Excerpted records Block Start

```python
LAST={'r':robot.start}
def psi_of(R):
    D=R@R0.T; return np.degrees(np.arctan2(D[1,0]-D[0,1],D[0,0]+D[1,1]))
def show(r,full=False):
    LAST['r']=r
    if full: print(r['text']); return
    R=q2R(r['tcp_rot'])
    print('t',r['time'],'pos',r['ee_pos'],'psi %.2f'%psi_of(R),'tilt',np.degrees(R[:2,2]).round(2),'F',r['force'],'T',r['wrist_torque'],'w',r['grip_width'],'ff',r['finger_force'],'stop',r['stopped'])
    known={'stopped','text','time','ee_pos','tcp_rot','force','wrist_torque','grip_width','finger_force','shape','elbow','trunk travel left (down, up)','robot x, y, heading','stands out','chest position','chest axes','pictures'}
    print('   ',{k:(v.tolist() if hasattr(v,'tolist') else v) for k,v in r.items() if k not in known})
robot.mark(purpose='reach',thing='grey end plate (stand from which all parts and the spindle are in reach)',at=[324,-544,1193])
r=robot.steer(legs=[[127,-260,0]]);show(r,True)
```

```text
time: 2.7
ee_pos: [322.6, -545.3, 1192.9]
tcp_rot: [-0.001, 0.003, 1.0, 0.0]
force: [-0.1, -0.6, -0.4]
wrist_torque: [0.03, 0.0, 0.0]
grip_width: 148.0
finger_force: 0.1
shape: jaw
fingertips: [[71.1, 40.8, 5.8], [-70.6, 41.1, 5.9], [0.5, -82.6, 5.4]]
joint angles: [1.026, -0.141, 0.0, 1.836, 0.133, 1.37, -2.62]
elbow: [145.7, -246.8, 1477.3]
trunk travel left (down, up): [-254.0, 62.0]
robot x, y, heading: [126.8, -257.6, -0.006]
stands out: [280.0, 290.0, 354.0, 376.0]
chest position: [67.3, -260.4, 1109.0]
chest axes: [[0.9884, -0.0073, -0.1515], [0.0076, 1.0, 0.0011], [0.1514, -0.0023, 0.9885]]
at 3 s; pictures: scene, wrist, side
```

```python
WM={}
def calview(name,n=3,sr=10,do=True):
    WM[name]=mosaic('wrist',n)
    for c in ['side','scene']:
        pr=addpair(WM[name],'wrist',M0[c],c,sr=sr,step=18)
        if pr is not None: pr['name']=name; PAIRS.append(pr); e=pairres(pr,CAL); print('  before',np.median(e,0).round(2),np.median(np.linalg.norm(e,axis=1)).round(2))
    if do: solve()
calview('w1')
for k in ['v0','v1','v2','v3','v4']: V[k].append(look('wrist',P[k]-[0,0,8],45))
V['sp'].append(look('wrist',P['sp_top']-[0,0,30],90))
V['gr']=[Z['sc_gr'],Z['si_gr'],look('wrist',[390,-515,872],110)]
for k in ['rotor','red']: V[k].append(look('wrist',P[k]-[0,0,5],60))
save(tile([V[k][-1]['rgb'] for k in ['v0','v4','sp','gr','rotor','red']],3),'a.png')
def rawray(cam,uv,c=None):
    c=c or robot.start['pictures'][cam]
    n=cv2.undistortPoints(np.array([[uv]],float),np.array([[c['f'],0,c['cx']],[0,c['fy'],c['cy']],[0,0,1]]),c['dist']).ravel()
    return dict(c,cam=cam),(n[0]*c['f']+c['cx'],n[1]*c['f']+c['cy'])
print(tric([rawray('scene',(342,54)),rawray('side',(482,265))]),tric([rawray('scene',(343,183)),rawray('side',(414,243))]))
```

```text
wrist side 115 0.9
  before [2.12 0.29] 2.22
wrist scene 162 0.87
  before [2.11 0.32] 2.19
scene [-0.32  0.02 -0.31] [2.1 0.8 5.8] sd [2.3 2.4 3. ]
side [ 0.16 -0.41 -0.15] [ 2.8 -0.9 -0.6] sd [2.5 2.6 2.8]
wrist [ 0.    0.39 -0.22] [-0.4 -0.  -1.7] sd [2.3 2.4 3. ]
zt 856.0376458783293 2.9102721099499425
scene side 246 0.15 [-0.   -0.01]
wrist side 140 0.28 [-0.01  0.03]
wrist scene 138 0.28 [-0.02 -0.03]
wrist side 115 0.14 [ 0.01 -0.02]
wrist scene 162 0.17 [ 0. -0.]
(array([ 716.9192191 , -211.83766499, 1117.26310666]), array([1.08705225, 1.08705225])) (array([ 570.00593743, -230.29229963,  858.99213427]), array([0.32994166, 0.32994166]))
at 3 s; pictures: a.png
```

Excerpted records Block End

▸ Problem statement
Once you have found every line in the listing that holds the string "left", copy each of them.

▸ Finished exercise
    known={'stopped','text','time','ee_pos','tcp_rot','force','wrist_torque','grip_width','finger_force','shape','elbow','trunk travel left (down, up)','robot x, y, heading','stands out','chest position','chest axes','pictures'}
trunk travel left (down, up): [-254.0, 62.0]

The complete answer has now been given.